Samuel Goodman

Personal information
- Born: February 6, 1877 Philadelphia, Pennsylvania, U.S.
- Died: March 4, 1905 (aged 28) Philadelphia, Pennsylvania, U.S.
- Bowling: Right-arm fast
- Role: Bowler
- Relations: William Goodman (brother)

Domestic team information
- 1894: GS Patterson's XI
- 1895: Pennsylvania University Past and Present
- 1903: Philadelphia
- FC debut: August 15, 1894 GS Patterson's XI v RH Powel's XI
- Last FC: September 25, 1903 Philadelphia v Kent

Career statistics
| Competition | First-class |
| Matches | 4 |
| Runs scored | 17 |
| Batting average | 2.83 |
| 100s/50s | 0/0 |
| Top score | 7 |
| Balls bowled | 288 |
| Wickets | 7 |
| Bowling average | 21.14 |
| 5 wickets in innings | 0 |
| 10 wickets in match | 0 |
| Best bowling | 3/37 |
| Catches/stumpings | 2/– |
- Source: CricketArchive, December 8, 2007

= Samuel Goodman (cricketer) =

American cricketer

Samuel Goodman (February 6, 1877 – March 4, 1905) was an American cricketer. A right-arm fast bowler, he played first-class cricket between 1894 and 1903.

==Biography==

Goodman was born in Philadelphia, Pennsylvania, USA. He attended University of Pennsylvania between 1894 and 1896, where he captained the cricket team. During 1894, he went on a tour of Canada with Philadelphia, and played his first first-class matches for GS Patterson's XI.
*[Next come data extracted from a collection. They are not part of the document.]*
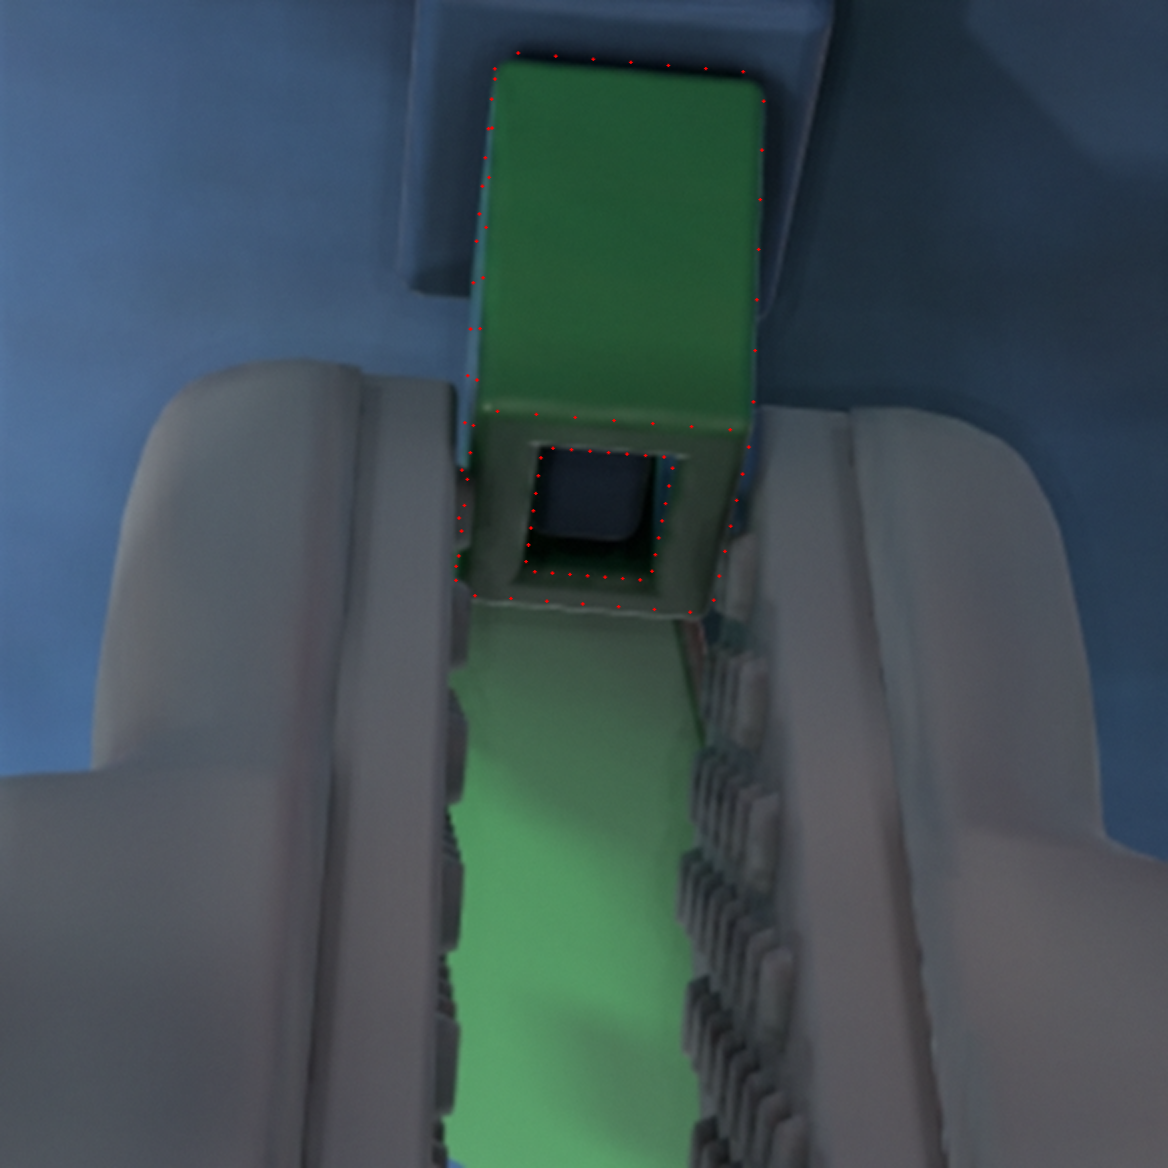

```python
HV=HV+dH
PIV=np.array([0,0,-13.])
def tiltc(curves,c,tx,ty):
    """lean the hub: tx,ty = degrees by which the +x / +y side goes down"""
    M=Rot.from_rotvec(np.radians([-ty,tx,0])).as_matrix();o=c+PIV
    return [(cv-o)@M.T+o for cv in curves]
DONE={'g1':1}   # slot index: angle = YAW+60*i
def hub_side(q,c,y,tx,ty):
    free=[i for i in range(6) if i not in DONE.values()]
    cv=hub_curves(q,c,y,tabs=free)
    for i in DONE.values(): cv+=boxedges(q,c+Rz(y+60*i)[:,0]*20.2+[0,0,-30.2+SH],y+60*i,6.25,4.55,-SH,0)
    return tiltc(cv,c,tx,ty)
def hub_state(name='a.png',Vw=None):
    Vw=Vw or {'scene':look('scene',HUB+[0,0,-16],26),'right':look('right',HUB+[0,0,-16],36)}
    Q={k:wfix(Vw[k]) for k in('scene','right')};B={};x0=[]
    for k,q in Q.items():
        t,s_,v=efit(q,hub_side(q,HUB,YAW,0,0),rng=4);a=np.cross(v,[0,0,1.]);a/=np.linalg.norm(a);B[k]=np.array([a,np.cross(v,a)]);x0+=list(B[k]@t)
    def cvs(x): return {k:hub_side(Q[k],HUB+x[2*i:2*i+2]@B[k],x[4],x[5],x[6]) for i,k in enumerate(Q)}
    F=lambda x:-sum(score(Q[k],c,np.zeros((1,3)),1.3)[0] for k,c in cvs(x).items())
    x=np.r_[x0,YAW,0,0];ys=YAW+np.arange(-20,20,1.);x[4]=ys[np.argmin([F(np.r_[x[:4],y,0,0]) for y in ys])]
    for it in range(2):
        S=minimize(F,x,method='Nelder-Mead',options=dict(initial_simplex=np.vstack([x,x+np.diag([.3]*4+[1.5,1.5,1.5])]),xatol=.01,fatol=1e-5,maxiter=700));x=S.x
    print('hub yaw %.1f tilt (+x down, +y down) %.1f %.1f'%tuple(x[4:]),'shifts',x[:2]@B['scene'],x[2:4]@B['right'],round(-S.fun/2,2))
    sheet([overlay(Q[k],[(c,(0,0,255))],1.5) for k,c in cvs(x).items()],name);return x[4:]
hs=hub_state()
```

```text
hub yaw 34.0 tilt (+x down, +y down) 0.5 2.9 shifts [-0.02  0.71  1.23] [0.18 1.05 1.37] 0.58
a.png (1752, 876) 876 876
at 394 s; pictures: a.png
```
In 1895, he first played for the United States national cricket team, playing against Canada in Toronto. He played a first-class match for Pennsylvania University Past and Present against F Mitchell's XI the same month. He played a second match for the USA against Canada in 1897, but was then absent from senior cricket until 1903, when he played his final first-class match for Philadelphia against the touring Kent team from England.

In July 1904, he played his final international for the USA against Canada in Philadelphia, and he died less than a year later. According to his obituary his death was the result of "spinal meningitis following pleuro-pneumonia and a bad strain caused by a fall in ju-jitsu."